C sequestration in CFPs is influenced by direct management factors (species choice, planting density, thinning, residue management) and indirect ecosystem processes (soil fertility, decomposition, nutrient cycling). Pure T. rosea plantations demonstrate high short-term capture, but mixtures including S. humilis appeared to enhance stability and resilience by diversifying C reservoirs. Mixed plantations may also provide potential indirect benefits such as pest reduction, drought resilience, and improved N cycling, as noted by [30]. These advantages may contribute to the long-term sustainability of tropical production systems, although broader validation is still required. Mixed plantations are increasingly recognized for potential contribution to long-term sustainability. Ref. [50] and [47] highlighted that species-diverse planted forests can provide resilience to climate extremes, pest outbreaks, and soil degradation, even when short-term productivity is lower. This aligns with our observation that mixtures involving S. humilis tended to enhance litter and soil C fractions, may contribute to system stability. These implications should, however, be interpreted with caution given the limitations of this study, including the restricted number of plots (n = 12) and the lack of statistical independence of trees within plots. The present analyses were conducted with linear mixed-effects models (LMMs) to account for the hierarchical structure of the data [45]. Expanding the number of sites and including additional native species will also be necessary to strengthen the generalization of our findings.

5. Conclusions

This study provides evidence on growth, productivity, and C sequestration in pure and mixed CFPs of Tabebuia rosea, T. donnell-smithii, and Swietenia humilis in western Mexico. Results highlight three major findings. First, pure T. rosea plantations exhibited the highest growth and productivity, confirming the species’ strong adaptation to local conditions, whereas pure T. donnell-smithii plantations showed the lowest values. Mixed plantations, particularly T. rosea + T. donnell-smithii, enhanced basal area and diversified stand structure but did not surpass pure T. rosea in terms of total volume. Second, C content in tree tissues was relatively constant across species (~48%), with stems and roots showing higher concentrations than leaves, although the distribution of C across ecosystem compartments varied. Pure T. rosea plantations maximized soil C storage, while mixtures, especially T. rosea + T. donnell-smithii, increased litter layer C, thus diversifying C pools. Third, the species-specific biometric models developed in this study demonstrated high predictive accuracy (R² = 0.91–0.99) for biomass and C estimation.

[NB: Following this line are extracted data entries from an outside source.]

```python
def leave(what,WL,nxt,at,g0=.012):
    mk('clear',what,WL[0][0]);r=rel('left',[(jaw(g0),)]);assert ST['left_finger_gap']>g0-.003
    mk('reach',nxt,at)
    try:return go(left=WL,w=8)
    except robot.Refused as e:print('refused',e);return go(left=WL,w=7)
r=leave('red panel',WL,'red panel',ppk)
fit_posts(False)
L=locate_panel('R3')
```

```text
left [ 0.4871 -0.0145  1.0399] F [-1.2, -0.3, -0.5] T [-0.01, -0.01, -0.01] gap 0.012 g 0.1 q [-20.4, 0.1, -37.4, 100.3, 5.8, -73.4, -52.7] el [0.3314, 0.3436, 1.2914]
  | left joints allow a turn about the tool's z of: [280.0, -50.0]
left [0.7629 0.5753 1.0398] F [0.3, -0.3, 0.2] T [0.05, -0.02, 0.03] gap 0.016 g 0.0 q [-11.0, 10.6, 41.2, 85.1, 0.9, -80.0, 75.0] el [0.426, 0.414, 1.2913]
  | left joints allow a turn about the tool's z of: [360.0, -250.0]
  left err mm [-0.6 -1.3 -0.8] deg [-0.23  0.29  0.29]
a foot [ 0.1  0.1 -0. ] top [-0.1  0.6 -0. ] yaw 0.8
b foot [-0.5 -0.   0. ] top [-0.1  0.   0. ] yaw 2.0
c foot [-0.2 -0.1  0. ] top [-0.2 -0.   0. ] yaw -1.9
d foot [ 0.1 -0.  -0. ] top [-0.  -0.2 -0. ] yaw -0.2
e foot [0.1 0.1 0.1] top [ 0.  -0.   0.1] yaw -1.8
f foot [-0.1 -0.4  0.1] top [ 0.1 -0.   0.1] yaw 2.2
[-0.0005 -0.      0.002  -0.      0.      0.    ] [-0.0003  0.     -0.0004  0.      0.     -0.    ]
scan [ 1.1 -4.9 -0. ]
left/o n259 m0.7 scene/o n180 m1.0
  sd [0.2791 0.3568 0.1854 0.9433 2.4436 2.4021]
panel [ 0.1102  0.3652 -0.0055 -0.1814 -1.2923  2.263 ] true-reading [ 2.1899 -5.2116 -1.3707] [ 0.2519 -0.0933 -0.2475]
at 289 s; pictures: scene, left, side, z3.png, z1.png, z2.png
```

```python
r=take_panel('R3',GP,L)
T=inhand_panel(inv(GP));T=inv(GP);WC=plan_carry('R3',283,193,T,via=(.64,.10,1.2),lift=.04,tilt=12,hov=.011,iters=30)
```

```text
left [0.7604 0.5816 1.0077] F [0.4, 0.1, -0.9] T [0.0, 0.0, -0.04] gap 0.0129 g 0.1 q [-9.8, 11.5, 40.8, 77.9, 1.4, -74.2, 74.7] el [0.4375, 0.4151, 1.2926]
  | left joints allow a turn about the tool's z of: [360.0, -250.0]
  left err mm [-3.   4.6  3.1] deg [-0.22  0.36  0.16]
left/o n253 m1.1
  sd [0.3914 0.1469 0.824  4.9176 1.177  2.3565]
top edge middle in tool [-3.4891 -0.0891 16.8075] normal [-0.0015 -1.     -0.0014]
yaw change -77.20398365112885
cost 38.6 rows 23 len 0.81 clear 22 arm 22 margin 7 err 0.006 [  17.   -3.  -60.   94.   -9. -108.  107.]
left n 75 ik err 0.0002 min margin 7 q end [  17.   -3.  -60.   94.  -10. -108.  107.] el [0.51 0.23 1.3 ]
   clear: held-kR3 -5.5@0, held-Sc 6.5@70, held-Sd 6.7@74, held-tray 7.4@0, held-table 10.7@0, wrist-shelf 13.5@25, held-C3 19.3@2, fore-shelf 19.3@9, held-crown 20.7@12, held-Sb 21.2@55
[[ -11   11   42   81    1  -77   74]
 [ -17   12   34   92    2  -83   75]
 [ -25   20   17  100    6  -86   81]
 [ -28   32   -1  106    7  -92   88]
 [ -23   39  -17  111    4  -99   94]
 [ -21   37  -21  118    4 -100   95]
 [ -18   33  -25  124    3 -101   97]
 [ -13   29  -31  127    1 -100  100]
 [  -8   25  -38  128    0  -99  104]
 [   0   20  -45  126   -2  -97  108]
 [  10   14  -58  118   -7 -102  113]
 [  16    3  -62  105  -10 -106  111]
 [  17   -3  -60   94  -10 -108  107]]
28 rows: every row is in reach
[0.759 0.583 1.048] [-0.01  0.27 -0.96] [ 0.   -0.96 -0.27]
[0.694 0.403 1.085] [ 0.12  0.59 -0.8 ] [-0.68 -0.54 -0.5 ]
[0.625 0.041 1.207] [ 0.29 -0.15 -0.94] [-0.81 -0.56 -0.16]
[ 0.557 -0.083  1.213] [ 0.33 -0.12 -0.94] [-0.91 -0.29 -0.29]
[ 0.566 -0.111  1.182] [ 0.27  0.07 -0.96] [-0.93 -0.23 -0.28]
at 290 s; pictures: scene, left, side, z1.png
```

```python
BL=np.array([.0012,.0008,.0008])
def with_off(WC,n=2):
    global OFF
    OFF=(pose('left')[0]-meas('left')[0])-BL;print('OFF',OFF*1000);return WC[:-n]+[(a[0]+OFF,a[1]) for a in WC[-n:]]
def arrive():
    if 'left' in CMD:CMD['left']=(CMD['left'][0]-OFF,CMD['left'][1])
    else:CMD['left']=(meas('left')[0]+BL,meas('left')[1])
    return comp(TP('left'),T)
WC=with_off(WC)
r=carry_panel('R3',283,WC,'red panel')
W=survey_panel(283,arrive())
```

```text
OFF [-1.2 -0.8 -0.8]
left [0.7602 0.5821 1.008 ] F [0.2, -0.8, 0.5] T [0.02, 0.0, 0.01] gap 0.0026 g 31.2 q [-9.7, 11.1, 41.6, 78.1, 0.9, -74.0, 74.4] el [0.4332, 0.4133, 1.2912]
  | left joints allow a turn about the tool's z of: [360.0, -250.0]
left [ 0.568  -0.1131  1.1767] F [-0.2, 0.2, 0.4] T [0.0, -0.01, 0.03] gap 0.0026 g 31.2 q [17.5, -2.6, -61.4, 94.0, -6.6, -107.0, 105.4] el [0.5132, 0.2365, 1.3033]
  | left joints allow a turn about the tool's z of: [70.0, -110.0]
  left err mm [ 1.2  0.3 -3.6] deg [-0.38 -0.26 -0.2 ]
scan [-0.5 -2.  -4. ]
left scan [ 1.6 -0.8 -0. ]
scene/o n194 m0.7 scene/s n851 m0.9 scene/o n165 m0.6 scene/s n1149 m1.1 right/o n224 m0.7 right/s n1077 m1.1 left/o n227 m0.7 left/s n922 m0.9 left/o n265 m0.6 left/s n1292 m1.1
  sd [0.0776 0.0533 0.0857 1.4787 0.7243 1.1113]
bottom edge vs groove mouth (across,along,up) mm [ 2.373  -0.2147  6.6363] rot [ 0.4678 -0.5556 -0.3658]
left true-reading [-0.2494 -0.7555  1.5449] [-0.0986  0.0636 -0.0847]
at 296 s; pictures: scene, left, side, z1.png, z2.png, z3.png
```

We acknowledge two important limitations: (i) the restricted number of research areas and plots, which constrains the extrapolation of results, and (ii) the lack of statistical independence of trees within plots. To address the latter, analyses were conducted using LMMs, which account for the hierarchical structure of the data and provide more robust inference at the plot level. Consequently, our models and management inferences should be considered preliminary and site-specific. Future research including more sites, larger sample sizes, and linear mixed-effects models will be necessary to confirm the trends identified here and broaden the applicability of the equations.

Despite these constraints, the findings suggest complementary roles of pure and mixed CFPs: pure T. rosea plantations may provide higher short-term productivity and soil C accumulation, whereas mixed systems appear to enhance stability through diversified C allocation. These insights contribute to understanding the potential of native hardwood plantations in Mexico, but broader testing is required before deriving general management or policy recommendations.